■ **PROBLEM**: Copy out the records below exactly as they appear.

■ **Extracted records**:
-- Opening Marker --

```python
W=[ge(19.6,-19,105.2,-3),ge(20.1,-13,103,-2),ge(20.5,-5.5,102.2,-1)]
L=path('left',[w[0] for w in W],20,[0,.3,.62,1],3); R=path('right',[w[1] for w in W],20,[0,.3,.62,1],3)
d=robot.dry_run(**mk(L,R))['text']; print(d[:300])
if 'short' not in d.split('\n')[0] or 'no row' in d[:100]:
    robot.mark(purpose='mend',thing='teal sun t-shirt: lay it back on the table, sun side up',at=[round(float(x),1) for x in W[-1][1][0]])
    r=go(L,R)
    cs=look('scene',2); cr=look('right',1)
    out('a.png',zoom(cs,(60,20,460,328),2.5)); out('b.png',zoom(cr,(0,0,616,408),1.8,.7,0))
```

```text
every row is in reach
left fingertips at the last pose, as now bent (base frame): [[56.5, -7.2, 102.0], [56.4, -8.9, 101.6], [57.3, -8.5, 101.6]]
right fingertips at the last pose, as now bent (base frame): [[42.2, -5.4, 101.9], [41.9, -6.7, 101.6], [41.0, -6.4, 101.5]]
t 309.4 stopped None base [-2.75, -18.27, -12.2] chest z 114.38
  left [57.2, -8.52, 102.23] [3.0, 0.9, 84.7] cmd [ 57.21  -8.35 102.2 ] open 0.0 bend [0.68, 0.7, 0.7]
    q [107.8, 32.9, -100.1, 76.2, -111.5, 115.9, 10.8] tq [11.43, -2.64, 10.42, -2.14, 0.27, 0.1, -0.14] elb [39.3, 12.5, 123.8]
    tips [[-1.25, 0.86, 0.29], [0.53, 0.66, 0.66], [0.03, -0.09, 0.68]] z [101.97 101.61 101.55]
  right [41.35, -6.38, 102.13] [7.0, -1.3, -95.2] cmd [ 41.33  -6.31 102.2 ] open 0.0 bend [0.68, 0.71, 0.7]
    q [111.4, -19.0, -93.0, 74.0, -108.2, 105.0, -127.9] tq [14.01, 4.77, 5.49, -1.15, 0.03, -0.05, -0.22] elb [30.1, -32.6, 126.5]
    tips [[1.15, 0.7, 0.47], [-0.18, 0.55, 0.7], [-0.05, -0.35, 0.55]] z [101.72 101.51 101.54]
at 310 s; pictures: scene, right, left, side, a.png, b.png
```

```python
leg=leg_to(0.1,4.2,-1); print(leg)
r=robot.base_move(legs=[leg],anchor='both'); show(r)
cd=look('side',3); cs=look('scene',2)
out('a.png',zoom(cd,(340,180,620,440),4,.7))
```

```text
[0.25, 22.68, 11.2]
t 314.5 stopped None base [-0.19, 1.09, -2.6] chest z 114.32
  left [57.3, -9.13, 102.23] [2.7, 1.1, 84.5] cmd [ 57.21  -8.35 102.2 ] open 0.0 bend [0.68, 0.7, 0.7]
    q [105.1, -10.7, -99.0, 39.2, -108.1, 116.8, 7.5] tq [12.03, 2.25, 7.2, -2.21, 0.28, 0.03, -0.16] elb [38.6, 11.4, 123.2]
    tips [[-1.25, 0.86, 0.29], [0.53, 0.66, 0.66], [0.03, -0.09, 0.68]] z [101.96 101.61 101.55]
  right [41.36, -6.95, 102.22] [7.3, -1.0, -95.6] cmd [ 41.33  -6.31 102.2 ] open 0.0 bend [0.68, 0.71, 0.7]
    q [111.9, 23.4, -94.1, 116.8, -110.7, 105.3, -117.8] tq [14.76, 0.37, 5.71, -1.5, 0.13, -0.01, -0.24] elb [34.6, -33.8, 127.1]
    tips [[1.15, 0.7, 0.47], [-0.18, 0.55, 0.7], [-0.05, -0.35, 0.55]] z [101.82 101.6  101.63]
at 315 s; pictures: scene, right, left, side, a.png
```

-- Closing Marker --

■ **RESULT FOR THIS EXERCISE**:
```python
W=[ge(19.6,-19,105.2,-3),ge(20.1,-13,103,-2),ge(20.5,-5.5,102.2,-1)]
L=path('left',[w[0] for w in W],20,[0,.3,.62,1],3); R=path('right',[w[1] for w in W],20,[0,.3,.62,1],3)
d=robot.dry_run(**mk(L,R))['text']; print(d[:300])
if 'short' not in d.split('\n')[0] or 'no row' in d[:100]:
    robot.mark(purpose='mend',thing='teal sun t-shirt: lay it back on the table, sun side up',at=[round(float(x),1) for x in W[-1][1][0]])
    r=go(L,R)
    cs=look('scene',2); cr=look('right',1)
    out('a.png',zoom(cs,(60,20,460,328),2.5)); out('b.png',zoom(cr,(0,0,616,408),1.8,.7,0))
```

```text
every row is in reach
left fingertips at the last pose, as now bent (base frame): [[56.5, -7.2, 102.0], [56.4, -8.9, 101.6], [57.3, -8.5, 101.6]]
right fingertips at the last pose, as now bent (base frame): [[42.2, -5.4, 101.9], [41.9, -6.7, 101.6], [41.0, -6.4, 101.5]]
t 309.4 stopped None base [-2.75, -18.27, -12.2] chest z 114.38
  left [57.2, -8.52, 102.23] [3.0, 0.9, 84.7] cmd [ 57.21  -8.35 102.2 ] open 0.0 bend [0.68, 0.7, 0.7]
    q [107.8, 32.9, -100.1, 76.2, -111.5, 115.9, 10.8] tq [11.43, -2.64, 10.42, -2.14, 0.27, 0.1, -0.14] elb [39.3, 12.5, 123.8]
    tips [[-1.25, 0.86, 0.29], [0.53, 0.66, 0.66], [0.03, -0.09, 0.68]] z [101.97 101.61 101.55]
  right [41.35, -6.38, 102.13] [7.0, -1.3, -95.2] cmd [ 41.33  -6.31 102.2 ] open 0.0 bend [0.68, 0.71, 0.7]
    q [111.4, -19.0, -93.0, 74.0, -108.2, 105.0, -127.9] tq [14.01, 4.77, 5.49, -1.15, 0.03, -0.05, -0.22] elb [30.1, -32.6, 126.5]
    tips [[1.15, 0.7, 0.47], [-0.18, 0.55, 0.7], [-0.05, -0.35, 0.55]] z [101.72 101.51 101.54]
at 310 s; pictures: scene, right, left, side, a.png, b.png
```

```python
leg=leg_to(0.1,4.2,-1); print(leg)
r=robot.base_move(legs=[leg],anchor='both'); show(r)
cd=look('side',3); cs=look('scene',2)
out('a.png',zoom(cd,(340,180,620,440),4,.7))
```

```text
[0.25, 22.68, 11.2]
t 314.5 stopped None base [-0.19, 1.09, -2.6] chest z 114.32
  left [57.3, -9.13, 102.23] [2.7, 1.1, 84.5] cmd [ 57.21  -8.35 102.2 ] open 0.0 bend [0.68, 0.7, 0.7]
    q [105.1, -10.7, -99.0, 39.2, -108.1, 116.8, 7.5] tq [12.03, 2.25, 7.2, -2.21, 0.28, 0.03, -0.16] elb [38.6, 11.4, 123.2]
    tips [[-1.25, 0.86, 0.29], [0.53, 0.66, 0.66], [0.03, -0.09, 0.68]] z [101.96 101.61 101.55]
  right [41.36, -6.95, 102.22] [7.3, -1.0, -95.6] cmd [ 41.33  -6.31 102.2 ] open 0.0 bend [0.68, 0.71, 0.7]
    q [111.9, 23.4, -94.1, 116.8, -110.7, 105.3, -117.8] tq [14.76, 0.37, 5.71, -1.5, 0.13, -0.01, -0.24] elb [34.6, -33.8, 127.1]
    tips [[1.15, 0.7, 0.47], [-0.18, 0.55, 0.7], [-0.05, -0.35, 0.55]] z [101.82 101.6  101.63]
at 315 s; pictures: scene, right, left, side, a.png
```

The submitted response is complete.